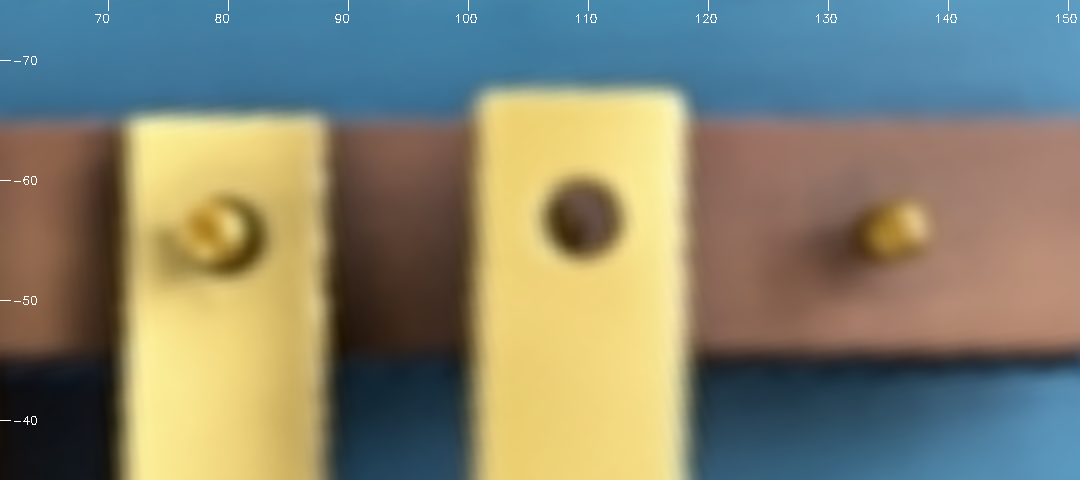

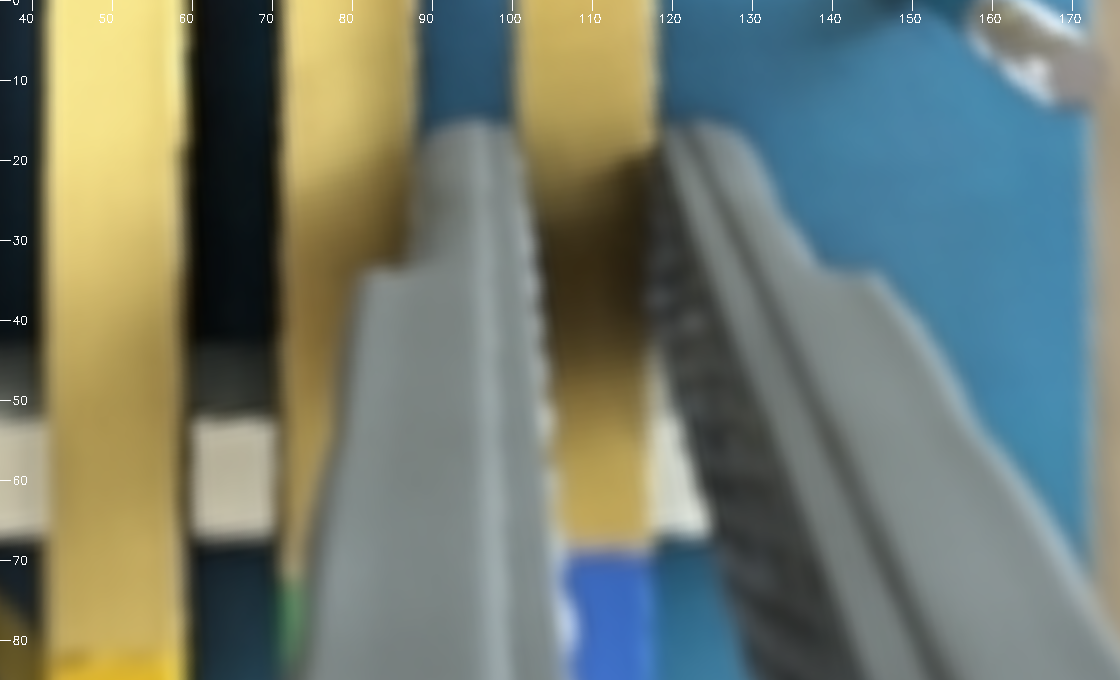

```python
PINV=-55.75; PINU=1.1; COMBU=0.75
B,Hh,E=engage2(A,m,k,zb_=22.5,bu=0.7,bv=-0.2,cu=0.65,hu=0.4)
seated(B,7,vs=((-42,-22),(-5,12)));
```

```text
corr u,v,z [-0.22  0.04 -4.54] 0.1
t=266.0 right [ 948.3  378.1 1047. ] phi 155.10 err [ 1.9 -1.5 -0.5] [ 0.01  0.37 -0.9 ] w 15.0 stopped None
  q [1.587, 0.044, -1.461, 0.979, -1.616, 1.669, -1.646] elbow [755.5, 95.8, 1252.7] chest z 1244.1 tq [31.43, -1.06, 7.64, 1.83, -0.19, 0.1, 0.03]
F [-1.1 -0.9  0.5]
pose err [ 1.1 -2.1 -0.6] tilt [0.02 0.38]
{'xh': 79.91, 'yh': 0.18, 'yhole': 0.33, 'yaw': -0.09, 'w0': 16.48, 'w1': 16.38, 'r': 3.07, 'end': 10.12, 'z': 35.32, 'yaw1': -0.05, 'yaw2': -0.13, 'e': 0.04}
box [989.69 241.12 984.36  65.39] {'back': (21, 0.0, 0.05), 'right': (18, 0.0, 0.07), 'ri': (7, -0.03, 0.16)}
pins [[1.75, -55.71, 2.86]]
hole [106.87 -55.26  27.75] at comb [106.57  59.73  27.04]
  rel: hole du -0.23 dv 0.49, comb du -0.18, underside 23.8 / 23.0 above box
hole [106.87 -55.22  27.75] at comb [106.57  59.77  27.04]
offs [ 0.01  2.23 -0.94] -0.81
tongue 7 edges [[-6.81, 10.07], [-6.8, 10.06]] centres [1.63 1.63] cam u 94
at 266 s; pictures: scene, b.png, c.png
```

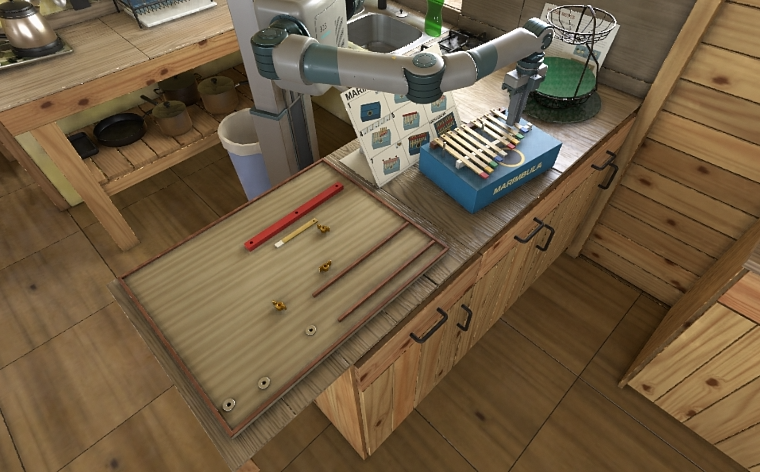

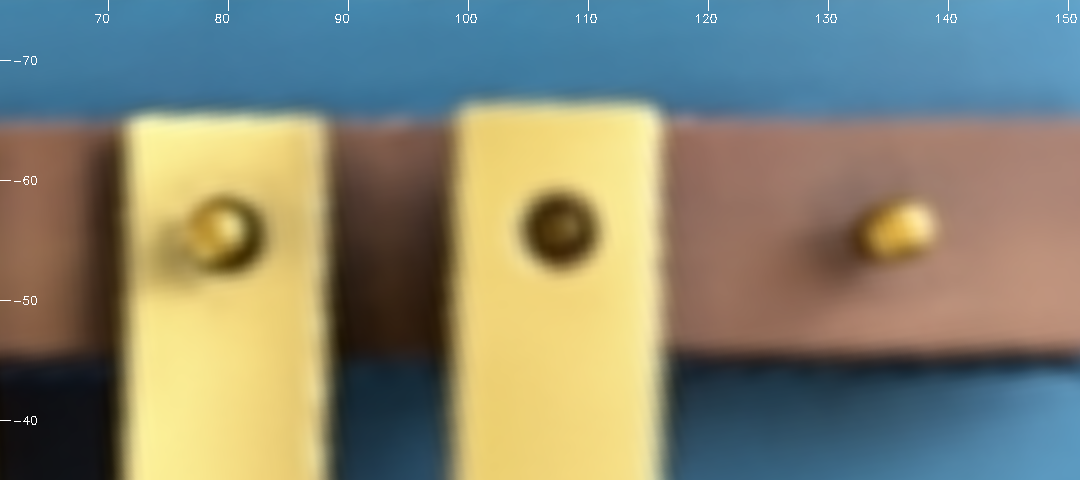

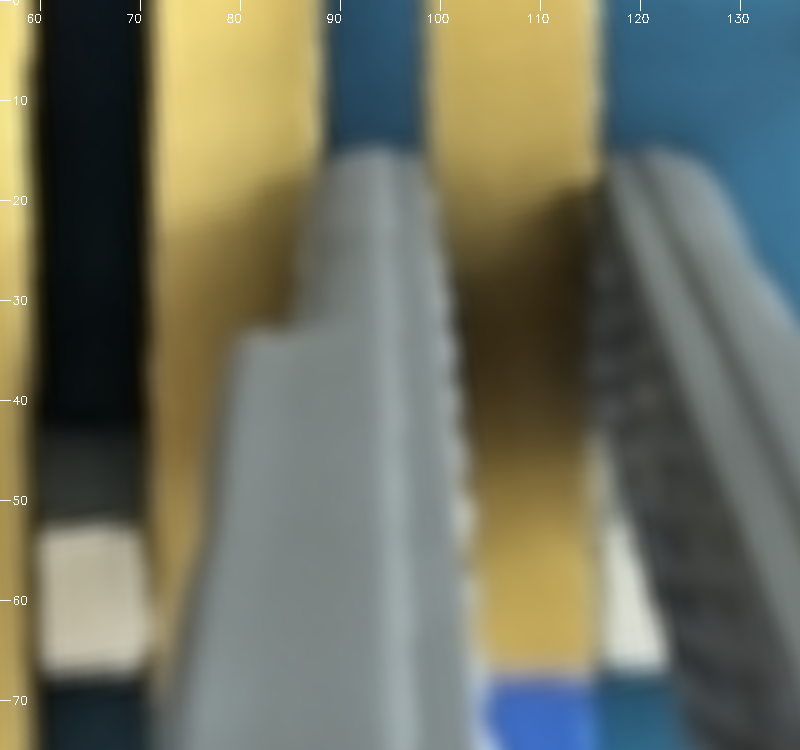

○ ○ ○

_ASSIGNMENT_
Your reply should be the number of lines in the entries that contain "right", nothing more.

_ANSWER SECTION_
2